Something needed to give (before my back) so I went looking for someone to make the food for me. With no candidates in Ireland, I contacted the few UK manufacturers capable at the time and two kindly offered to meet me. I will never disclose who they were but this is what I can tell you about our meetings. The first factory, I arrived to in the dark. I could smell it a mile away (in a van) before I could see it. There was JCB's driving in and out of it pushing material around. There was meat hanging from hooks above the machines that made the food. There were brambles growing through the roof. It stank and I wanted to cry. Again. Their product was ground up carcass sold as “chicken” or “duck” or “turkey”. I didn't ask what the beef was. It wasn't going to work.
The second factory, who ultimately stole my ideas and never contacted me again after our first meeting, was much cleaner. State of the art machinery and freezers. Serious investment had gone on here. I was happy, initially. They were in the middle of a duck run and were proudly showing me the ingredients. There's the duck. I saw a tonne of duck carcass. OK, nothing too much with duck carcass as long as a heap of meat is going in on top. There's the veg (they used lots of root veg, didn't know why, initially...) and there's some dry additions (still today I'm not sure what it was). And that was their “duck and veg complete food for dogs”. But...but.....where's the meat?! It's on the carcass, they said. I was too polite to highlight a carcass is without meat, it's sort of the whole definition. Meat factories are experts at removing meat muscle, sort of what they do. Now the root veg made sense, lots of fibre to bulk the firm stool and help the boney meal pass through. Where are the organ meats?! They didn't use any. As I said this company soon stole my recipes and tweaked their recipes to at least include some organ meats. Can't imagine they changed the carcass bit, mind.
And the problems continue today. Let's take the classic “beef mince for dogs” for 50p per pound or £1 per kilo. Beef mince for humans is made from the last bits of meat to come off the carcass after the steaks and stew meats etc have been removed by expert knives-men. What remains on the carcass are some bits of meat, lots of fat and bone. The first round of beef mince they remove is quite lean, less than 5% fat, and costs you much more. By the time they are finished, the last round of meat removal, you have beef mince with 18% fat, the fattiest mince you are permitted to sell to humans and it costs £4 per kilo. That is the market value for fatty beef mince (and competition ensure that that price stays very close to the bone, if you'll pardon the pun).
At nearly 4 parts protein to 1 part fat you are already at twice the fat content of your dogs' ancestral meal.
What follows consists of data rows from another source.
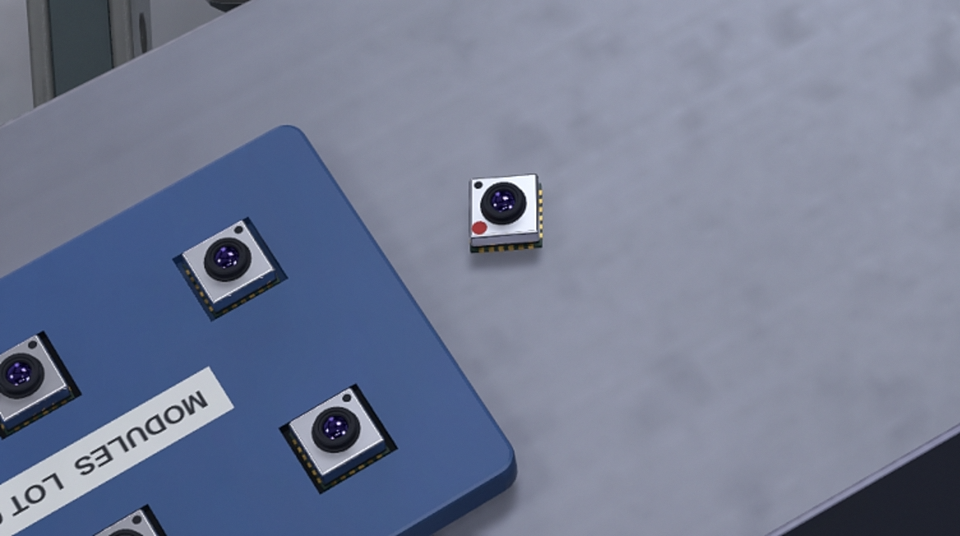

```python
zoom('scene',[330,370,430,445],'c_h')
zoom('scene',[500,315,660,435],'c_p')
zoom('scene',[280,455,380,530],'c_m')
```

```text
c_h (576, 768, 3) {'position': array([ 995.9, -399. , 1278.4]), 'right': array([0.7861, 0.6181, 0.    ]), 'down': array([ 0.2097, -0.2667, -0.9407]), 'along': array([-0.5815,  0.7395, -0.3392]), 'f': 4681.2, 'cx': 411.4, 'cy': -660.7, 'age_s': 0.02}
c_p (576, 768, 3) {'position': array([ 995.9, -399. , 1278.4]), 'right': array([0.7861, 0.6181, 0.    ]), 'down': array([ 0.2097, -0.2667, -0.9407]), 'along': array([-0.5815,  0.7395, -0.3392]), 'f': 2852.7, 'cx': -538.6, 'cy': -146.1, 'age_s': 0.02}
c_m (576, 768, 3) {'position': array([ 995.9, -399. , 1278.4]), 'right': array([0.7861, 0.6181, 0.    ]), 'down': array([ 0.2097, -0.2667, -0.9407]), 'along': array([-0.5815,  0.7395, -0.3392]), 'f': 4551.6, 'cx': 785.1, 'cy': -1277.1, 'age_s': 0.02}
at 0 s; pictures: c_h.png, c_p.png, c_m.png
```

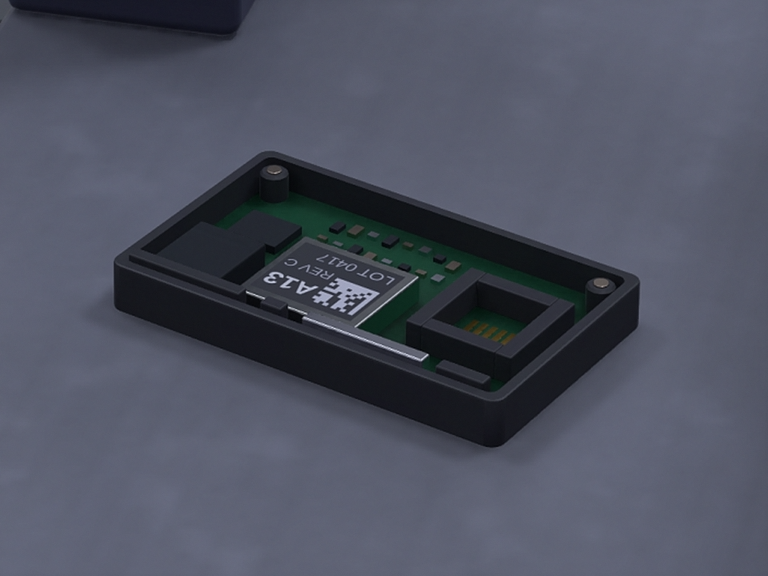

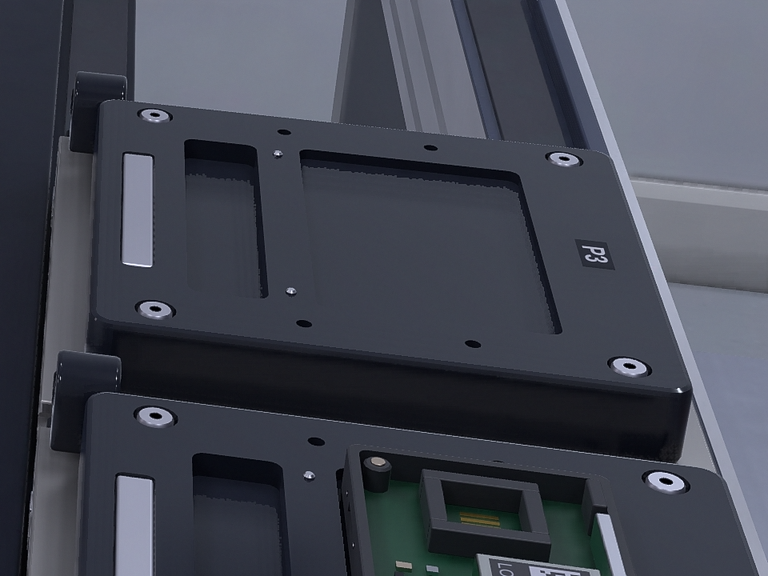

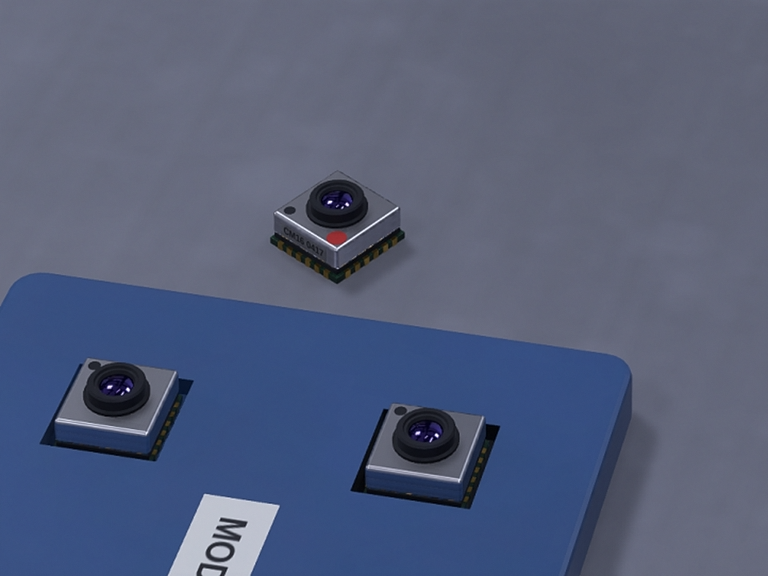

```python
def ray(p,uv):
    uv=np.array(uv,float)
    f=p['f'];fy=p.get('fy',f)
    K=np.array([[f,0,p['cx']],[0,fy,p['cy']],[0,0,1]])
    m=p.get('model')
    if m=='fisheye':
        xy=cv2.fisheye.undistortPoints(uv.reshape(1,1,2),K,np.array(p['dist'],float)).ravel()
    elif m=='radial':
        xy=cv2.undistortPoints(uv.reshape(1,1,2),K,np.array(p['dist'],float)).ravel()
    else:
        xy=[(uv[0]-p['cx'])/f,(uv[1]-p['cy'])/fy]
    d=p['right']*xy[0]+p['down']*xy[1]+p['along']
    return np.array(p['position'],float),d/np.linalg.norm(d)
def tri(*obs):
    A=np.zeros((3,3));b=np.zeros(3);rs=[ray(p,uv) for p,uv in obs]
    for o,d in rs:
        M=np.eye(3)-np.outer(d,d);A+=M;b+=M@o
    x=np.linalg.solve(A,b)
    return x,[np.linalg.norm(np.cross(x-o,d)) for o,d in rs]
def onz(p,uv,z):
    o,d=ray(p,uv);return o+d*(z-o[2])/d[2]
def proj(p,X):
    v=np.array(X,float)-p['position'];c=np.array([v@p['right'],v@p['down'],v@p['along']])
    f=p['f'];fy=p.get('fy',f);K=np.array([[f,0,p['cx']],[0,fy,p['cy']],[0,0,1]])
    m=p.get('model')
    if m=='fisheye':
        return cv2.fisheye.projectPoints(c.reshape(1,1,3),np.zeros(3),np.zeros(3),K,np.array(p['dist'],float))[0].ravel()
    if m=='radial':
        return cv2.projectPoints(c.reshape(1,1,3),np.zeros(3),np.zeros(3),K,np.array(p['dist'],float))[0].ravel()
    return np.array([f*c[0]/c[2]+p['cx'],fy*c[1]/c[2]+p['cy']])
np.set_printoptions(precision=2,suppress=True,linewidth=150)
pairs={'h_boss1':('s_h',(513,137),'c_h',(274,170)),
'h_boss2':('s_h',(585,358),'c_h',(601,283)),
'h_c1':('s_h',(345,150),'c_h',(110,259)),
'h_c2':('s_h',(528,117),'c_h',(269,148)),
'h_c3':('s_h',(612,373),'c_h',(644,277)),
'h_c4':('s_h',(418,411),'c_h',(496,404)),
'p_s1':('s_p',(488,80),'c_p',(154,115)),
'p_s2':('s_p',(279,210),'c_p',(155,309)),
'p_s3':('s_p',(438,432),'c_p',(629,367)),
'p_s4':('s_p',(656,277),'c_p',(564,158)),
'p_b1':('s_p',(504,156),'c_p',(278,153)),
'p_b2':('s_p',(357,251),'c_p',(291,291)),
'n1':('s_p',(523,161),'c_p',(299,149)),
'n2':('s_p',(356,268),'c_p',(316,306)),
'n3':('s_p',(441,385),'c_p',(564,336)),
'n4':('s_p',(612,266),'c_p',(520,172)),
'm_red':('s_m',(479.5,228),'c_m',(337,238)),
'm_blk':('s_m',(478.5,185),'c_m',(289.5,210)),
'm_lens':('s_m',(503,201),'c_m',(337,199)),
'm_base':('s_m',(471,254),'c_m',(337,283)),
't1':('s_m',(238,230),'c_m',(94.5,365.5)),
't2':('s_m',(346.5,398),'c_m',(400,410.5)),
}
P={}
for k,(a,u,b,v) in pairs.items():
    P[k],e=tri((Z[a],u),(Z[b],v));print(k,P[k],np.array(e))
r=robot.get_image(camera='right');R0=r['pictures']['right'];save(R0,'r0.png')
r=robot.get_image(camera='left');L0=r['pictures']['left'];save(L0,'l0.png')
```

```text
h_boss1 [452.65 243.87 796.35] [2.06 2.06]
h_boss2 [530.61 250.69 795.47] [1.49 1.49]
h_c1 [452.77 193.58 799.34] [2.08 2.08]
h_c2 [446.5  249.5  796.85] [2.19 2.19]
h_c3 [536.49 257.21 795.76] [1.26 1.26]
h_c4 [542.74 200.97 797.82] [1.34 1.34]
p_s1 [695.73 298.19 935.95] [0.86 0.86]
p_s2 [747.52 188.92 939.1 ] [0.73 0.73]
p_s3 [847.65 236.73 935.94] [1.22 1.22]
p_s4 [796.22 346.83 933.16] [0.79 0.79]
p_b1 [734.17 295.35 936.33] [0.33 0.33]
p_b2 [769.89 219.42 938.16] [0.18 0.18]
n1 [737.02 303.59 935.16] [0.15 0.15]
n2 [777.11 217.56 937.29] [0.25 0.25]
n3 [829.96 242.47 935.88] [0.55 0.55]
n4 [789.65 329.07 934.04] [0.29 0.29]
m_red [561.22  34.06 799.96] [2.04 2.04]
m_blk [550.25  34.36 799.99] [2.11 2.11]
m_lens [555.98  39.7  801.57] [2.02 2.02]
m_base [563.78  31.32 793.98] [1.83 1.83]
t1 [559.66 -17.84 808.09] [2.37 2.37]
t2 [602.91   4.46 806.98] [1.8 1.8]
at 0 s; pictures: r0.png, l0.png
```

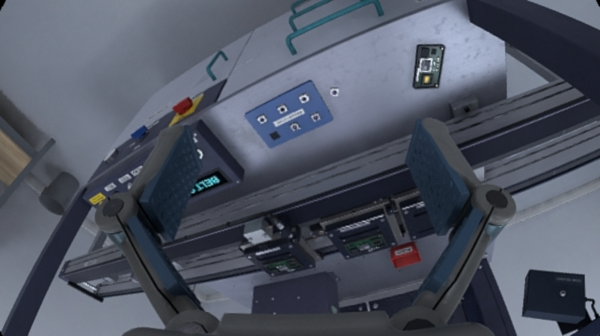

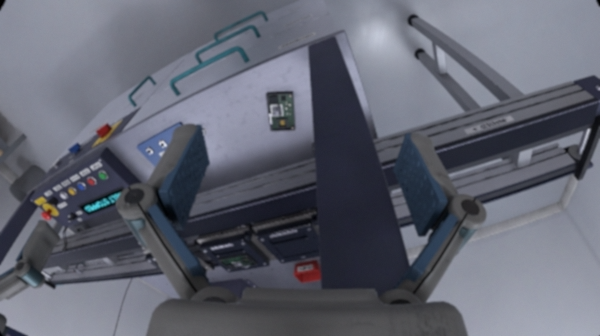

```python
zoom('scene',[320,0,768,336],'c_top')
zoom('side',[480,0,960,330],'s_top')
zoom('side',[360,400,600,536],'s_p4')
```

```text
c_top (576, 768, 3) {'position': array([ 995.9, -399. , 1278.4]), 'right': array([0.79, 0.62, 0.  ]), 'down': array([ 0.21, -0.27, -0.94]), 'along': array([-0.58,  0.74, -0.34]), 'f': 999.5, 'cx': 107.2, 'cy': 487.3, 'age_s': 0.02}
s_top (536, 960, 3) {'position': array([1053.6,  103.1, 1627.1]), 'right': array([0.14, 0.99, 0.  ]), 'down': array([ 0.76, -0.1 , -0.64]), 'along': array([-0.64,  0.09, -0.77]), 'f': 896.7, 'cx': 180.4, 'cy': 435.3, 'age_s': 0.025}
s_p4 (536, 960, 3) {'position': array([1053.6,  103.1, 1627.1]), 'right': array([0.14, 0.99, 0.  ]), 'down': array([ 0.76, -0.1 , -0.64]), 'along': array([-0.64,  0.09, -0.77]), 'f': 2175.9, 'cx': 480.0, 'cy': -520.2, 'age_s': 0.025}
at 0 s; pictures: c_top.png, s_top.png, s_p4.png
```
In their defence, the raw supplier you meet on the side of the motorway will claim to buy in "great bulk", beating the buying power of the supermarket whales such as Tesco's and Aldi but this, in hindsight, so grossly misunderstands the size and output of these behemoths. These chains are buying for hundreds of stores by the thousands of tonnes each week. All the raw manufacturers in the UK teaming up together couldn't get near their prices.
The £1 per kilo of “beef” can only be one of three things - ground up lung and trachea, as only that can cost so little that the supplier might cover their factory costs and, assumedly, a small profit. I can't think of another part of the cow that's cheap enough. The second reason is it's fat and blood. This too is cheap but even beef fat (tallow) gets a decent price. Either of these options will result in a light, froth, pink-not-dark-red mince that a butcher would laugh at if offered. The supplier can write whatever protein and fat contents they like on the label. Nobody is checking it.